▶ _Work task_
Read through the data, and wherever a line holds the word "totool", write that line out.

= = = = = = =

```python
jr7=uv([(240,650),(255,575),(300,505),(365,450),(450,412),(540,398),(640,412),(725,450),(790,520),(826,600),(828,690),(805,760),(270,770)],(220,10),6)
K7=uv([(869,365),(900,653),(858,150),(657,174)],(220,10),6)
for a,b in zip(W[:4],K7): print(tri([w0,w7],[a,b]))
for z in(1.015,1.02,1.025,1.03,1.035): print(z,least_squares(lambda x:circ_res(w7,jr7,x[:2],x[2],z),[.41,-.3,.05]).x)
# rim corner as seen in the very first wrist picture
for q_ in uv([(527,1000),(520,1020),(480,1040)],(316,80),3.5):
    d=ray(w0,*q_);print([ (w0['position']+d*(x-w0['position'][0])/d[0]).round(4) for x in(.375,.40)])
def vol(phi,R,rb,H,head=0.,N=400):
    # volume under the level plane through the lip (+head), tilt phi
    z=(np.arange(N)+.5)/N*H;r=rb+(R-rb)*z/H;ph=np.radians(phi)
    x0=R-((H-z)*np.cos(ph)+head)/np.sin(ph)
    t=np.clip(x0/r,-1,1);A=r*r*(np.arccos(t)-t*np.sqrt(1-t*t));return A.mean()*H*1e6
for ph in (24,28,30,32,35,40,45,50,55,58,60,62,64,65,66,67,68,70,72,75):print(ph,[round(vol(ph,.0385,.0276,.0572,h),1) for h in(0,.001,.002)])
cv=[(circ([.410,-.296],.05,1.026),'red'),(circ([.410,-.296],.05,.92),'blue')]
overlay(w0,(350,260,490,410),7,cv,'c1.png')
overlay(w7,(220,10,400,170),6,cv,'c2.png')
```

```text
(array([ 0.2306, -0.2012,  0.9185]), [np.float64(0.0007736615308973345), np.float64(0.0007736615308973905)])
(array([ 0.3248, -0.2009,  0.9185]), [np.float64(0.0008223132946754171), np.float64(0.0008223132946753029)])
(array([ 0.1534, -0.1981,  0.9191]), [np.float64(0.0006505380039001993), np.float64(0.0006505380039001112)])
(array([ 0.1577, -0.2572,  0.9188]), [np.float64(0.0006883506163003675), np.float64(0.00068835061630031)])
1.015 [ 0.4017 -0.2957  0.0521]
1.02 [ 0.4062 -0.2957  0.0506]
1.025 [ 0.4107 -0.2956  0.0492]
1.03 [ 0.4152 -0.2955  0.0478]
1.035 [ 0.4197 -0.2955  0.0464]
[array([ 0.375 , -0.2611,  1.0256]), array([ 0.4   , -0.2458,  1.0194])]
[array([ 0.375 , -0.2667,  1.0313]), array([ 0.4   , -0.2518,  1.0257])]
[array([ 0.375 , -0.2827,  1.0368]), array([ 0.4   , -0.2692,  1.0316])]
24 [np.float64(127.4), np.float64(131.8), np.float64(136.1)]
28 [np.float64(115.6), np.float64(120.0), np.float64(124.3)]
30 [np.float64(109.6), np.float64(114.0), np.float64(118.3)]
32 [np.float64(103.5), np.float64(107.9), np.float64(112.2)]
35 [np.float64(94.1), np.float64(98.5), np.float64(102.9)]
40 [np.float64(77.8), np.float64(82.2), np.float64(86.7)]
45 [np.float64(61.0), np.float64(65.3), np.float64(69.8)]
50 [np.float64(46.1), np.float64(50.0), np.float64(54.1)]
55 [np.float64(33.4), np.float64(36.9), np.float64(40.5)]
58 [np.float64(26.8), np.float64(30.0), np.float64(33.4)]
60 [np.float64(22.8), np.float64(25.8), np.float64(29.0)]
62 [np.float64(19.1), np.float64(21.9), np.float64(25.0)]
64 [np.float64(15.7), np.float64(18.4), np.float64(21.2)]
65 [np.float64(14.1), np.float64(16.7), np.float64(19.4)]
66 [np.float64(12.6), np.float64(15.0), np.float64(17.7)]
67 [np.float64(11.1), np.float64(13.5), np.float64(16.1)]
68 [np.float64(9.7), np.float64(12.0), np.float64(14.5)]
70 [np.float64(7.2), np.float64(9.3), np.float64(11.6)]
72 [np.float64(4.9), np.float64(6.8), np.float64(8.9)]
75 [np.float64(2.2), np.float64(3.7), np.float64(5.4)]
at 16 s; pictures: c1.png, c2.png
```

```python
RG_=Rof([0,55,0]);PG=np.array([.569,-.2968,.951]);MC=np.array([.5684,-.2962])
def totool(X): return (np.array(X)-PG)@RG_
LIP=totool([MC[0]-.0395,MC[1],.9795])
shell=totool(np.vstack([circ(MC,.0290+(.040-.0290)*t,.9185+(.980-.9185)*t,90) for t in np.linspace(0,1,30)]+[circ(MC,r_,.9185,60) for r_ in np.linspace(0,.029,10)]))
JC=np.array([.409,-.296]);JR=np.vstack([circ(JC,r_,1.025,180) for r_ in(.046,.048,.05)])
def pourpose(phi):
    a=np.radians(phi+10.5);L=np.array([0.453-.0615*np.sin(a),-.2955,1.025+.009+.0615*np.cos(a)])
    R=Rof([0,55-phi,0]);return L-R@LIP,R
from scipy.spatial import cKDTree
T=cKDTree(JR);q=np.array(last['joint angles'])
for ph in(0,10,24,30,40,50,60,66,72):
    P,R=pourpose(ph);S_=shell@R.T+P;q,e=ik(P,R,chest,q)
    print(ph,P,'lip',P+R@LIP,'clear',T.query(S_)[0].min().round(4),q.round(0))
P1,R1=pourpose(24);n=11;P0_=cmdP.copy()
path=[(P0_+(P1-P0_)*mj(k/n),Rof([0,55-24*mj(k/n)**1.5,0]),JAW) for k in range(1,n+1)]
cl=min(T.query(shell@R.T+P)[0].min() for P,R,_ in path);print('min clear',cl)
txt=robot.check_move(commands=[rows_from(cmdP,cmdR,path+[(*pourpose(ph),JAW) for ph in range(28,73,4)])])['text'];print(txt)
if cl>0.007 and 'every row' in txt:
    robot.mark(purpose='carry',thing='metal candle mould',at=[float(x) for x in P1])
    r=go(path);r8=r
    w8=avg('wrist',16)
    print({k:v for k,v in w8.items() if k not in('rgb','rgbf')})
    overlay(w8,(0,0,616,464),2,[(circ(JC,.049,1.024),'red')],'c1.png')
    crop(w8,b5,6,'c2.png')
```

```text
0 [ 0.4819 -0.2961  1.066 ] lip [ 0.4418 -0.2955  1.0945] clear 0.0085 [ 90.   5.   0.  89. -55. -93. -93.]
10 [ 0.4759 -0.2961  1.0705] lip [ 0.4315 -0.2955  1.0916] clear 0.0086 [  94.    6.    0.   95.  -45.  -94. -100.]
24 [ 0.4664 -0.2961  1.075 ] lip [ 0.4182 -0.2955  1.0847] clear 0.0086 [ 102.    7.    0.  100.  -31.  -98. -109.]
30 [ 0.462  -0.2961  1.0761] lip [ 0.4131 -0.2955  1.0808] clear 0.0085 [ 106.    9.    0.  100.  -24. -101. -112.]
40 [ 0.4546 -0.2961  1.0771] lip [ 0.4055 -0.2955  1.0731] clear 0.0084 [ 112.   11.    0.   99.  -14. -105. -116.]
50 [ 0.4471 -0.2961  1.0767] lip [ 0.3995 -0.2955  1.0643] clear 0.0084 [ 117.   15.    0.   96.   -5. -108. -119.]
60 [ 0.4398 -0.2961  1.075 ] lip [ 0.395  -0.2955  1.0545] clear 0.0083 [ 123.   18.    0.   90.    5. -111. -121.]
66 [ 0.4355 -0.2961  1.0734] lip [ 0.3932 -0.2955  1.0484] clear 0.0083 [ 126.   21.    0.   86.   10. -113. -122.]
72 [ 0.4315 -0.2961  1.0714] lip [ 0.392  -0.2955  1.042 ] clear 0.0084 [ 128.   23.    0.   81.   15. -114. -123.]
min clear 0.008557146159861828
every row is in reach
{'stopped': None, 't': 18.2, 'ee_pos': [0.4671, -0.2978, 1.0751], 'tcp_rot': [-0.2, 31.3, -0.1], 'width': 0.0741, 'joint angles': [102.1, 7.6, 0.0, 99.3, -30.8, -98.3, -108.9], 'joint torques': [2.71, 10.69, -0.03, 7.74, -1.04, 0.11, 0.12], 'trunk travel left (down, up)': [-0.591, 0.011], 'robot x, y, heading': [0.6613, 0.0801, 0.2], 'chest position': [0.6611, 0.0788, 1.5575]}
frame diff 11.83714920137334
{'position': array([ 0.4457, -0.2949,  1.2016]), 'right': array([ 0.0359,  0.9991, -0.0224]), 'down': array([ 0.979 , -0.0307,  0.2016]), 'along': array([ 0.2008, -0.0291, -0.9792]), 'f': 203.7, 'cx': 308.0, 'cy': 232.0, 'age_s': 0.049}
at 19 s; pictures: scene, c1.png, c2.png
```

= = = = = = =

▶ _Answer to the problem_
def totool(X): return (np.array(X)-PG)@RG_
LIP=totool([MC[0]-.0395,MC[1],.9795])
shell=totool(np.vstack([circ(MC,.0290+(.040-.0290)*t,.9185+(.980-.9185)*t,90) for t in np.linspace(0,1,30)]+[circ(MC,r_,.9185,60) for r_ in np.linspace(0,.029,10)]))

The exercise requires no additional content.